All last year the Uganda pastors conducted outreaches for these jajjas — inviting them to church where they worshiped and ate together once a month — but those too sick could not make it. Some would walk for hours to get to the outreach, literally falling into the entrance of the church, too tired to move any further.
But for months now we’ve been praying about how to better fulfill the mission God has given us (to equip families through the local church) when it comes to both orphans and jajjas. We don’t want to create dependencies, and we want to strive for long-term, sustainable solutions. If families are available, we want to help them to help their own. As it says in 1 Timothy 5:4, “If a widow has children or grandchildren, these should learn first of all to put their religion into practice by caring for their own family and so repaying their parents and grandparents, for this is pleasing to God.”
Then there is the startling verse just a few lines down. “If anyone does not provide for his relatives, and especially for his immediate family, he has denied the faith and is worse than an unbeliever.” (v. 8)
Yet even as we wrestle with what to do, Pastor Richard catches the vision and, together with his congregation, begins approaching jajjas whose houses are dilapidated. Despite being empty-handed themselves, they still go, and in return, the families of the jajjas begin to step up, providing the resources and tools needed so the church can rebuild their mother’s home.

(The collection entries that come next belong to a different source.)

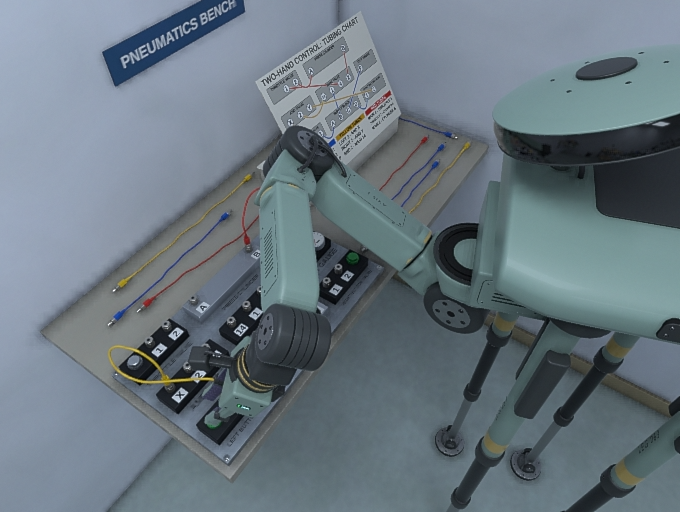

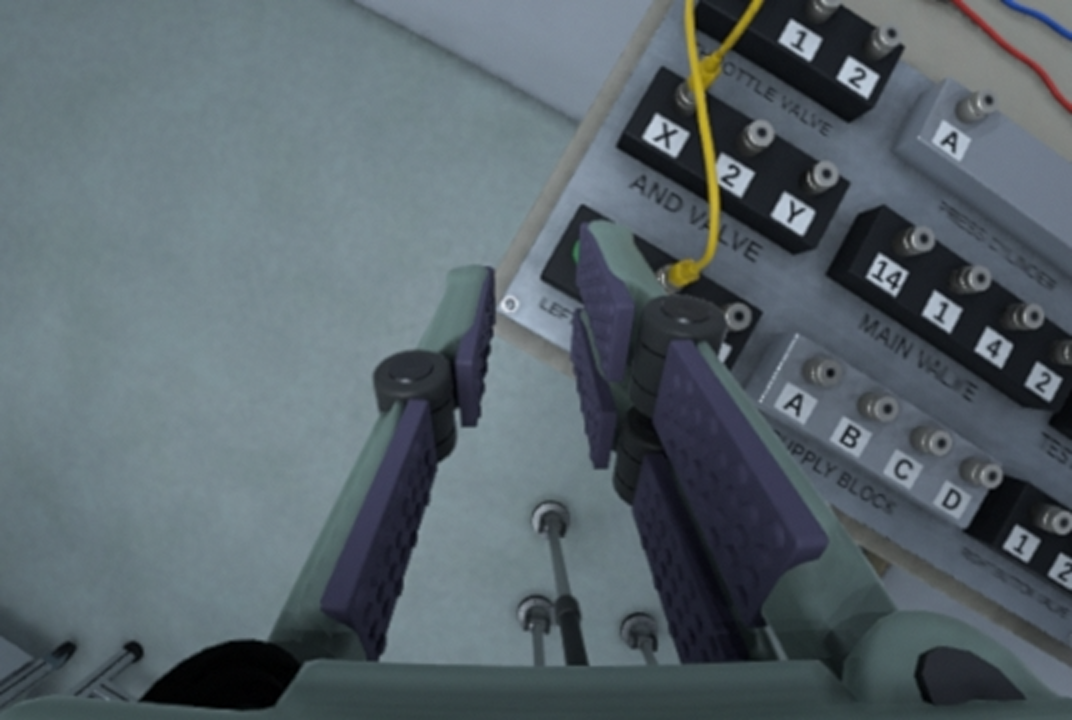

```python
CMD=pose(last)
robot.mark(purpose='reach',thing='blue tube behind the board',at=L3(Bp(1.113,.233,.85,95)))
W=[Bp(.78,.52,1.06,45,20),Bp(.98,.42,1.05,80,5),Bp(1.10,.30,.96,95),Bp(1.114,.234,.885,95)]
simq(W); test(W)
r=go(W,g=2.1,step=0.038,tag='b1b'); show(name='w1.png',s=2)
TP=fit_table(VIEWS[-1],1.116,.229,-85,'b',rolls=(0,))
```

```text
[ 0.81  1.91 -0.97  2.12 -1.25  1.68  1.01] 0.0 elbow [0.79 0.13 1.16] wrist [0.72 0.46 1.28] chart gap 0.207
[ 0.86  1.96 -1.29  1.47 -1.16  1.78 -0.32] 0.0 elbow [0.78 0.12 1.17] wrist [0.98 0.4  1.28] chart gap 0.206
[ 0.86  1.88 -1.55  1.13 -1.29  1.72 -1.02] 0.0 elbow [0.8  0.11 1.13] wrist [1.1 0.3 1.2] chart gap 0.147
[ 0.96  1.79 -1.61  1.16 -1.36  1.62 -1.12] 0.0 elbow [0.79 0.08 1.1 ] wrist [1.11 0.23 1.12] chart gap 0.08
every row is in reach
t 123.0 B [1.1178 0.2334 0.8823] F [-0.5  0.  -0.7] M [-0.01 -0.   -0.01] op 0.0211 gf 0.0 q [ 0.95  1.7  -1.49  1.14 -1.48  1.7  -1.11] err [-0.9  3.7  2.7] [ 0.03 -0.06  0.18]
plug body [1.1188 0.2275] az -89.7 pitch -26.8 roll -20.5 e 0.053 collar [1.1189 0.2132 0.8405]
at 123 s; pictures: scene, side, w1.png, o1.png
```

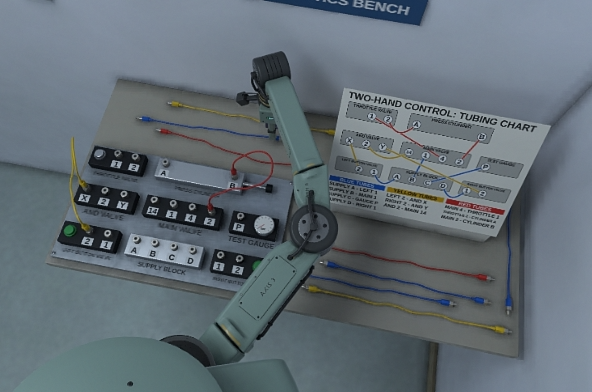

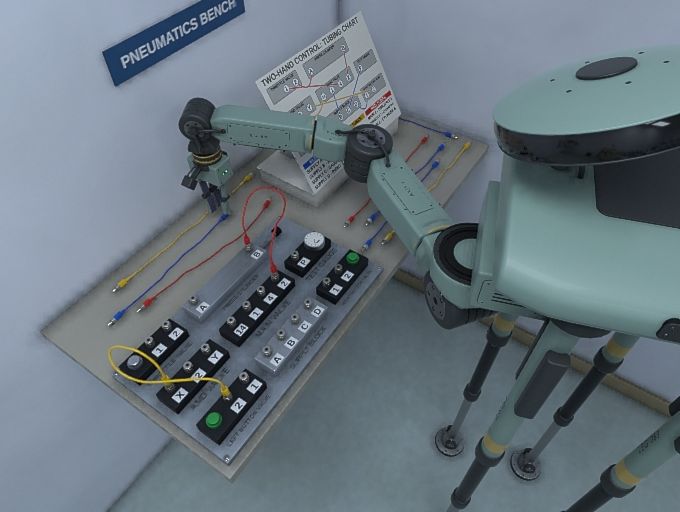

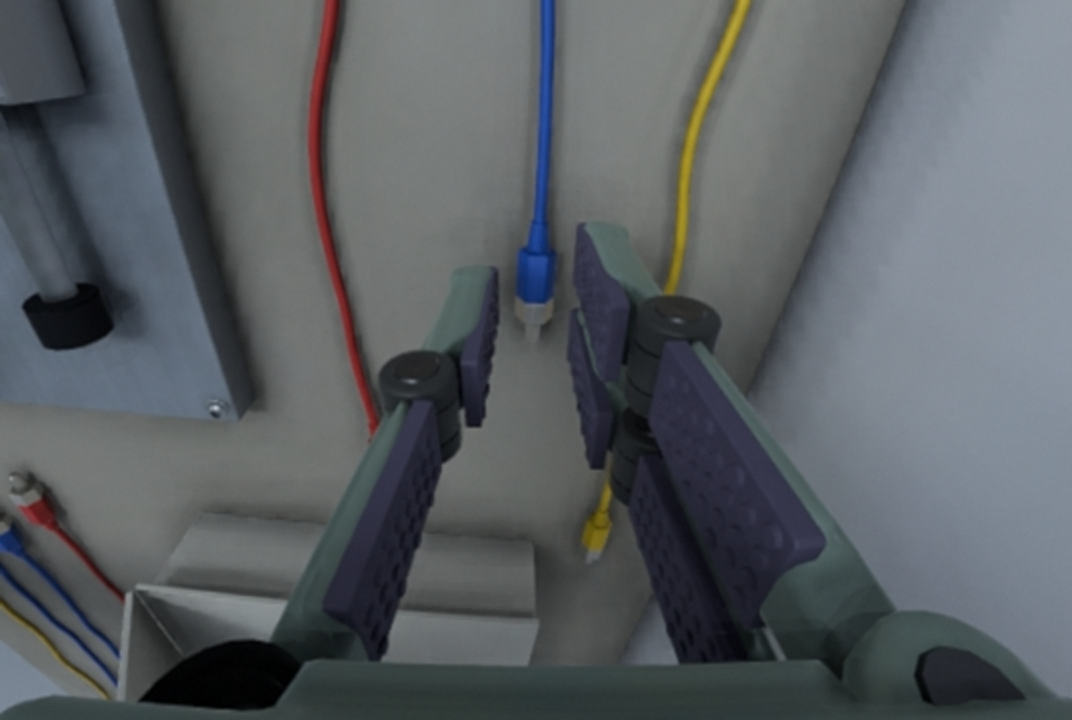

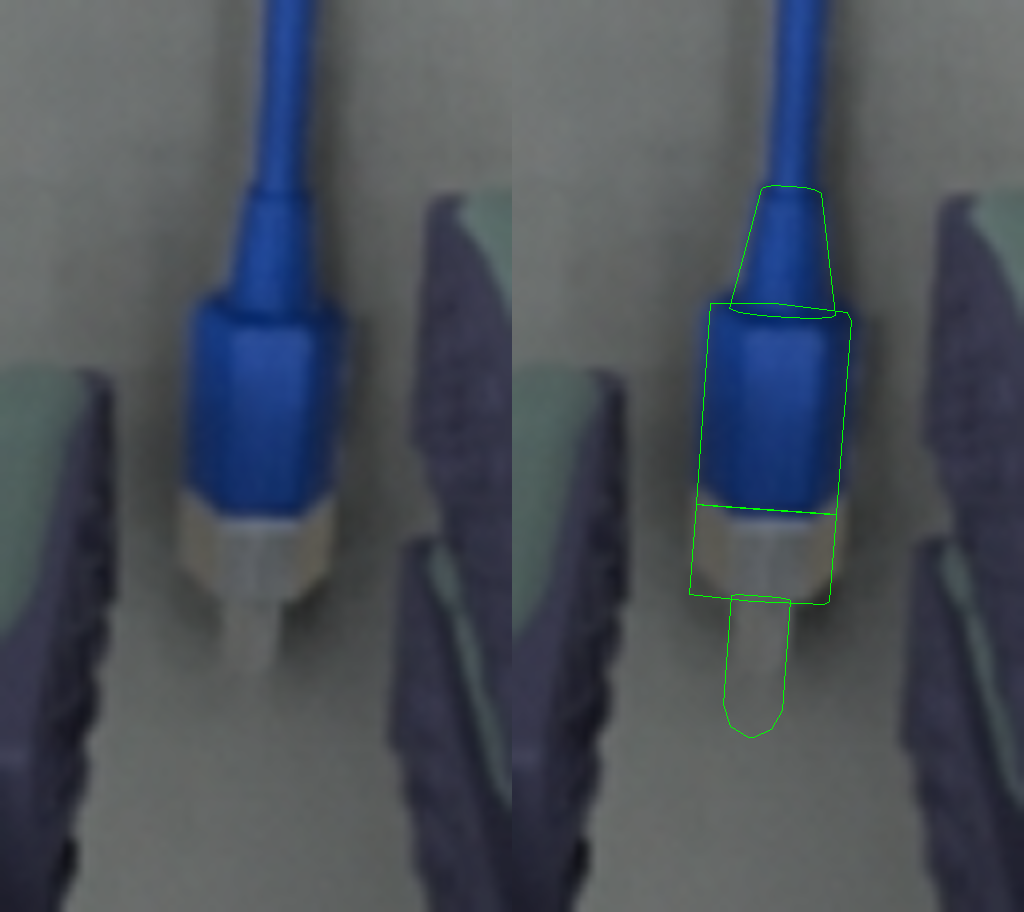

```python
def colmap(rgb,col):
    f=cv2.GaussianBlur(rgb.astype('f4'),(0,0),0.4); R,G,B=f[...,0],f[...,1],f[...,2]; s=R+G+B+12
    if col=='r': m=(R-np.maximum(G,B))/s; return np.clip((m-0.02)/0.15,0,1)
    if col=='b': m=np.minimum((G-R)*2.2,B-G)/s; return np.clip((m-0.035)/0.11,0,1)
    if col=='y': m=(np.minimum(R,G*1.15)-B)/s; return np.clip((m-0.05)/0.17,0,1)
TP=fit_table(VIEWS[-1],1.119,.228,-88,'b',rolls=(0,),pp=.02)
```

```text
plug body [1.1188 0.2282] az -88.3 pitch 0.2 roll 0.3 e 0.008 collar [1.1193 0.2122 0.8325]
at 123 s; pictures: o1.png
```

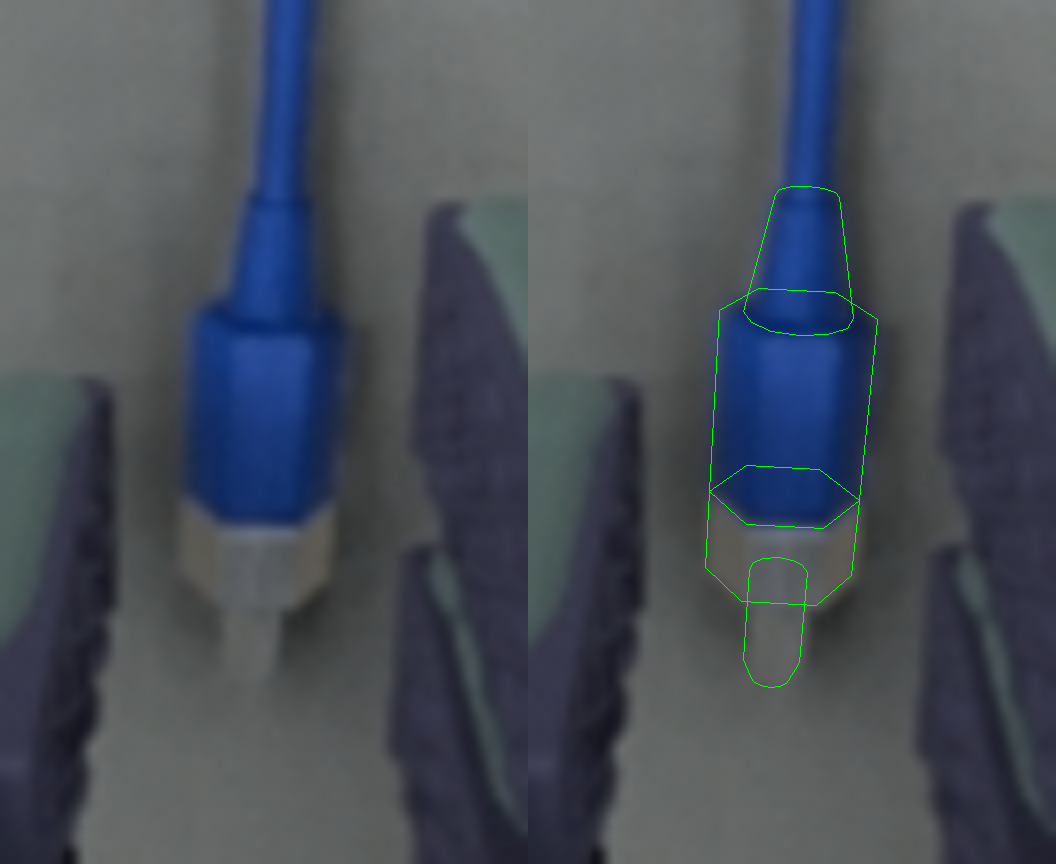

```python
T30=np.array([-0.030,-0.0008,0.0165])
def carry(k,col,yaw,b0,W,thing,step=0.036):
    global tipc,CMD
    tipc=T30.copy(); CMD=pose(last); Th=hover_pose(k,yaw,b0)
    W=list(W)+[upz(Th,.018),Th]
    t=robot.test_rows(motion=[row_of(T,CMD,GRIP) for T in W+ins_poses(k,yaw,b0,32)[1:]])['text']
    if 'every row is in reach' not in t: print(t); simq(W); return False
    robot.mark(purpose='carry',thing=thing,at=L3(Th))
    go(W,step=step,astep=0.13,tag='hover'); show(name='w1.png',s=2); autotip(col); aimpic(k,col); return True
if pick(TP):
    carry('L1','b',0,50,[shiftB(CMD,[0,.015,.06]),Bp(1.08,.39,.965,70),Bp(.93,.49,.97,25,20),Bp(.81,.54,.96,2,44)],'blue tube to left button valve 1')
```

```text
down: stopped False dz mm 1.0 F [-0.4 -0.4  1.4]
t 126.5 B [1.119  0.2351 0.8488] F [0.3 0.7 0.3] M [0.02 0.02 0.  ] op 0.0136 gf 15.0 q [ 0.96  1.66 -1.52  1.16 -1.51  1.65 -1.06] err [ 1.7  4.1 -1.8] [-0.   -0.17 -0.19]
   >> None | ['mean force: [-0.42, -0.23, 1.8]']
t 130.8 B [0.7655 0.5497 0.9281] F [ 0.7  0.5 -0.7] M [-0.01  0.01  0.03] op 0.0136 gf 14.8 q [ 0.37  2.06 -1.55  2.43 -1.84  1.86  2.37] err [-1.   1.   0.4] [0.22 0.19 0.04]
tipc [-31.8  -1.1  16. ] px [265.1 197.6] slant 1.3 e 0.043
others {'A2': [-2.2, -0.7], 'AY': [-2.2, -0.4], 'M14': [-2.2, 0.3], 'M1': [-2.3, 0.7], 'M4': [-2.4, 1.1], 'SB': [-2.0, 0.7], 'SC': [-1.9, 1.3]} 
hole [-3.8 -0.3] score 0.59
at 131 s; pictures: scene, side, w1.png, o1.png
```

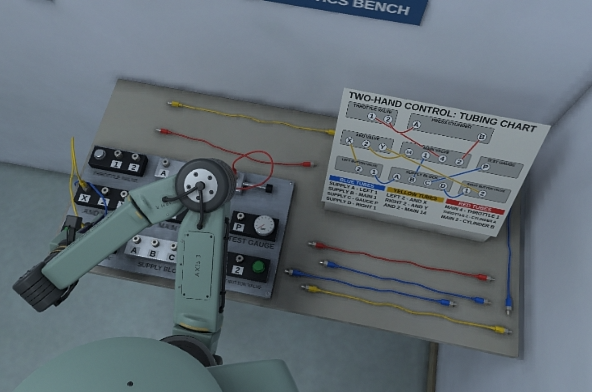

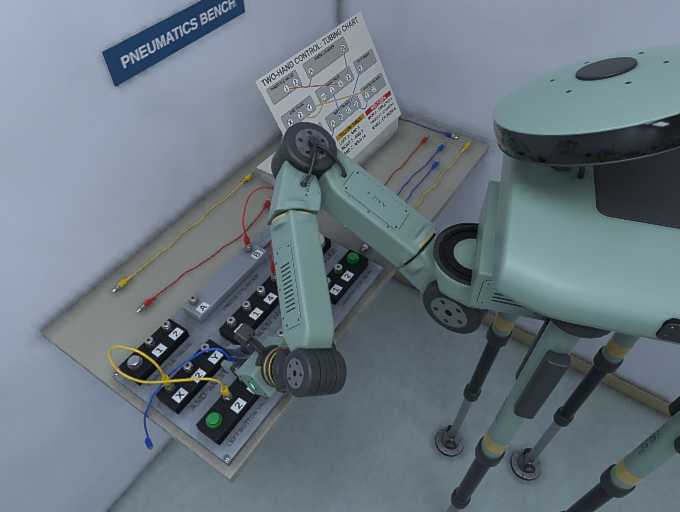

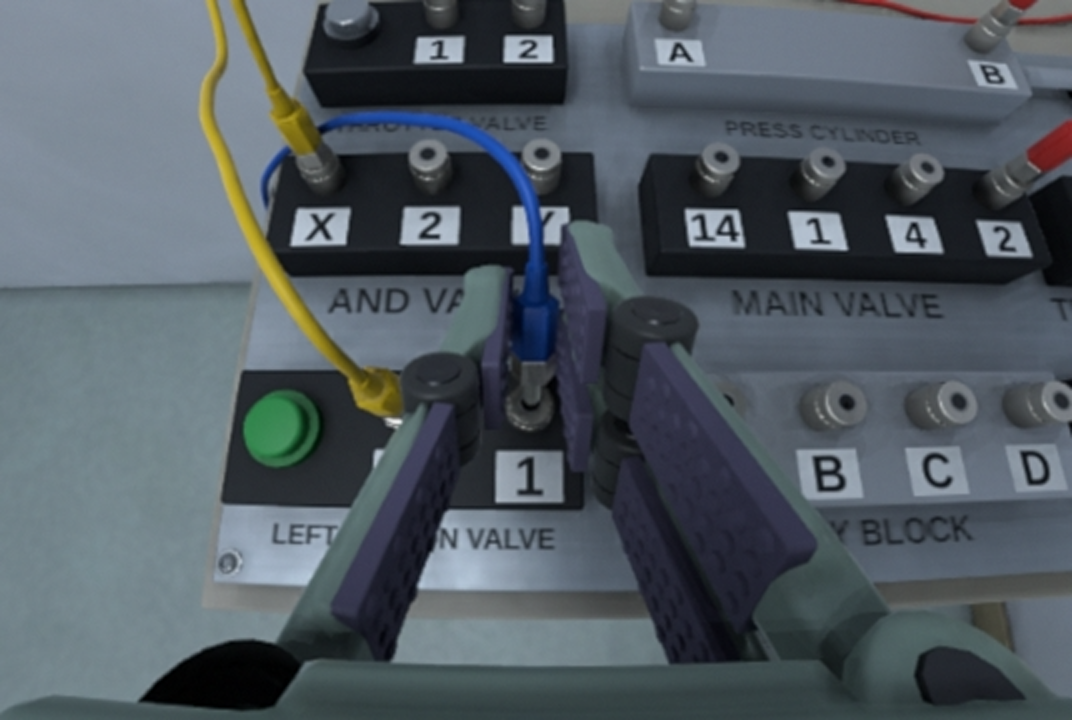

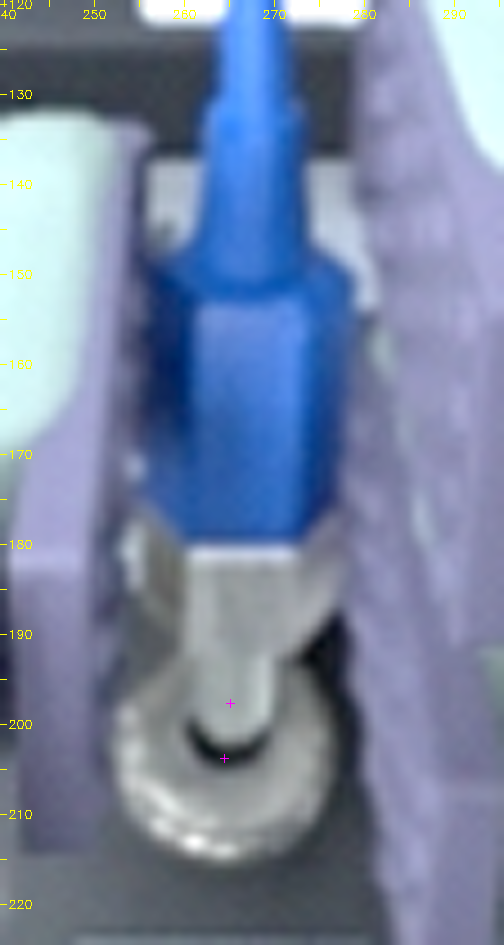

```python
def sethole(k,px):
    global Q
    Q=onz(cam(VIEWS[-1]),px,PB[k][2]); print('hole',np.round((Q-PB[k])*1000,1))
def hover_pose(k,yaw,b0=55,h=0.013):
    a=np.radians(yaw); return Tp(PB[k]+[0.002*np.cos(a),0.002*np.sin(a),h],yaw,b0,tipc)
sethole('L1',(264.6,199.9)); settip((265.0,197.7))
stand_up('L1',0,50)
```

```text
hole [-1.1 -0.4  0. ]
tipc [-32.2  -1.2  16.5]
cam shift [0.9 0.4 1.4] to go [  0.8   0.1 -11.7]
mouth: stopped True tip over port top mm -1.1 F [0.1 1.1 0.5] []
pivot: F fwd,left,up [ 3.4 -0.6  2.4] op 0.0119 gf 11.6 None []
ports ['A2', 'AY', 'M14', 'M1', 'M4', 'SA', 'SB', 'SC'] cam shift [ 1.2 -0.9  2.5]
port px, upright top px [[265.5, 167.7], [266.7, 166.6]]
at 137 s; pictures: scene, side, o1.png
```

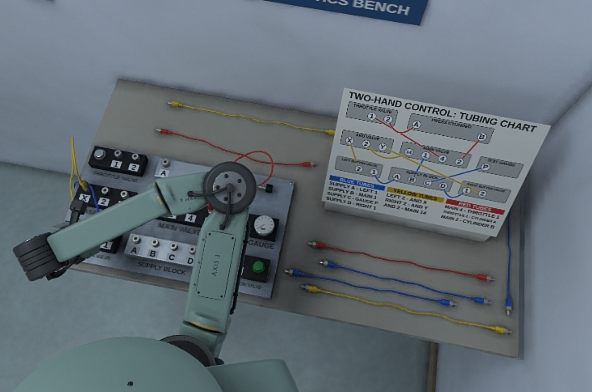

In cases where families were not willing to provide the resources needed to either fix the house, or buy a mattress, or medicine, or cataract surgery, or food, we would then resort to two alternatives: first, the church would use the little tithe it gets each month from the microloan program to assist as it could, and then The Lulu Tree would make up the remaining amount through an Emergency Jajja Rescue Fund.
In the refugee camps of South Sudan, Pastor Santos has begun caring for jajjas in a different way. In December, following the heavy rains, he and his congregation will build turkools (small clay huts) on his church compound for the 18 children from child-headed homes to live in. Then he will prayerfully select jajjas — some of whom we may have met at an outreach when we were there in July — to live with the children and to become family with them.
These pastors know personally the value of being able to help. The greatest thing we can give a human being is love, and love is meant, in turn, to be given away. So even as we give love to these pastors, who then give it to the jajjas, the jajjas too need a place to plant the seed of love they’ve been entrusted with. And they do this by giving back to the local church, or by caring for children from child-headed homes.
We look into their watery, milky eyes, and lift the plastic cup of community to their lips. And in turn, they take a drink of life, and instead of dying alone under a tree, they live into the royalty of their true names — daughters of the King of the World.